Earlier this year, Secretary General António Guterres appointed the Frenchman Jean Arnault as his envoy covering Afghanistan and regional issues. Mr Arnault is expected to support the negotiations and implementation of any agreements between the Taliban and Afghanistan.
Jean Arnault is a former philosophy student with an extensive working background in United Nations missions in Asia, including Afghanistan, Europe, Latin America, and Africa.
No doubt his outstanding experience in international diplomacy will bring a massive force behind the Afghan peace talks, and although we wish him all the best, it must be said that the UN’s political response to this conflict has been largely uninspiring.
For years now, consecutive UN Secretary Generals have found their missions in Afghanistan frustrated by their inability to adjust to the Afghan reality. The most the UN has achieved in Afghanistan can be characterised by its approach to conflict resolution, not the long term prosperity of the Afghan population.

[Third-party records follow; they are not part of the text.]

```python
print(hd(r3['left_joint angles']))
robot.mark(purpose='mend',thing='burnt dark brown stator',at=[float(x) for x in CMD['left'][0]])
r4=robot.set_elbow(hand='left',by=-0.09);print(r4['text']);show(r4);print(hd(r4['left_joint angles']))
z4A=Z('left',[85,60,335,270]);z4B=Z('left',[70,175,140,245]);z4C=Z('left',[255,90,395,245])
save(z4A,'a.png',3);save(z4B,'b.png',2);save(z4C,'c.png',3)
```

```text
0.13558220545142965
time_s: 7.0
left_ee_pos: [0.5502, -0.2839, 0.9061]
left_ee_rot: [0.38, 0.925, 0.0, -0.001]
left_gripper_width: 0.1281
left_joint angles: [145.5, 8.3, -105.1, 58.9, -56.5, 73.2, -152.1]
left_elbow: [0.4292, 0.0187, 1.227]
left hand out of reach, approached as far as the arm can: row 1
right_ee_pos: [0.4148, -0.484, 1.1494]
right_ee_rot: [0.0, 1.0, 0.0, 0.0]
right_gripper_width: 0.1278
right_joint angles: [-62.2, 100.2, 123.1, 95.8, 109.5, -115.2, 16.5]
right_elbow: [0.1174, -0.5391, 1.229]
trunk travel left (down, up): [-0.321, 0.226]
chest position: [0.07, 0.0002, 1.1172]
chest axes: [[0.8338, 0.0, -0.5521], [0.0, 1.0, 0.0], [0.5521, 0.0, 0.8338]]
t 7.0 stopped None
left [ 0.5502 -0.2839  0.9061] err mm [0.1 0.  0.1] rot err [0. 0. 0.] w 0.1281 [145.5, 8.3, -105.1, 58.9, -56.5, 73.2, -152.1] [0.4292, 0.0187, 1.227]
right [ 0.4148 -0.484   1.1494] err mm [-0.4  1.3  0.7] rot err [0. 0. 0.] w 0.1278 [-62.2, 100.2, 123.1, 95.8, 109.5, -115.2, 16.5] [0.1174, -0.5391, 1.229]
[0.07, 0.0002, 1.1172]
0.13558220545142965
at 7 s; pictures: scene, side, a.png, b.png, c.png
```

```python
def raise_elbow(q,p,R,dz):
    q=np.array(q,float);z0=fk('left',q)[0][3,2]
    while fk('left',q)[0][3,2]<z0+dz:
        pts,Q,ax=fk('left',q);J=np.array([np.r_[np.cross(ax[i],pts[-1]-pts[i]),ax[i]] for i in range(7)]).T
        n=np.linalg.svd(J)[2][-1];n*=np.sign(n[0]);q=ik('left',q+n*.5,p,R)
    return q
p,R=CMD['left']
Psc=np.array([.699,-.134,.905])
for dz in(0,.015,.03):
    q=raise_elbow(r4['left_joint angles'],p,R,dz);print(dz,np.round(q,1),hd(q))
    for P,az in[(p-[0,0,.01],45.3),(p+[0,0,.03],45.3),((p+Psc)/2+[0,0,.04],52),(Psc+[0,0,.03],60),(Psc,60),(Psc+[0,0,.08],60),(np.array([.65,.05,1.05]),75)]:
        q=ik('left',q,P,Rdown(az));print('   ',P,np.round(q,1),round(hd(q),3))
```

Of course, Jean Arnault and the UN are not alone in their quest. Earlier last month, the US envoy to Afghanistan, Zalmay Khalilzad, also tried to drum up support for a written proposal that includes an interim government and ceasefire. This is of course prior to the Trump administration’s deal with the Taliban to withdraw all US troops from the region, triggering an immediate ceasefire and strengthening regional consensus to fully support the peace process.
It should be noted that the US has zero moral authority in this respect. The US-led invasion of Afghanistan was not constructed as a humanitarian intervention, but rather as an ill-conceived act of self-defence in response to the attacks in 2001. The Afghan war never brought the Taliban or Al Qaeda to justice, but rather planted and fuelled massive instability in the region.
Whatever the results of the negotiations may be, we believe Mr Arnault’s intervention in Afghanistan should not be measured merely by the absence of violence, but by the subsequent durability of its government and the well-being of the Afghan population, in particular women and minorities.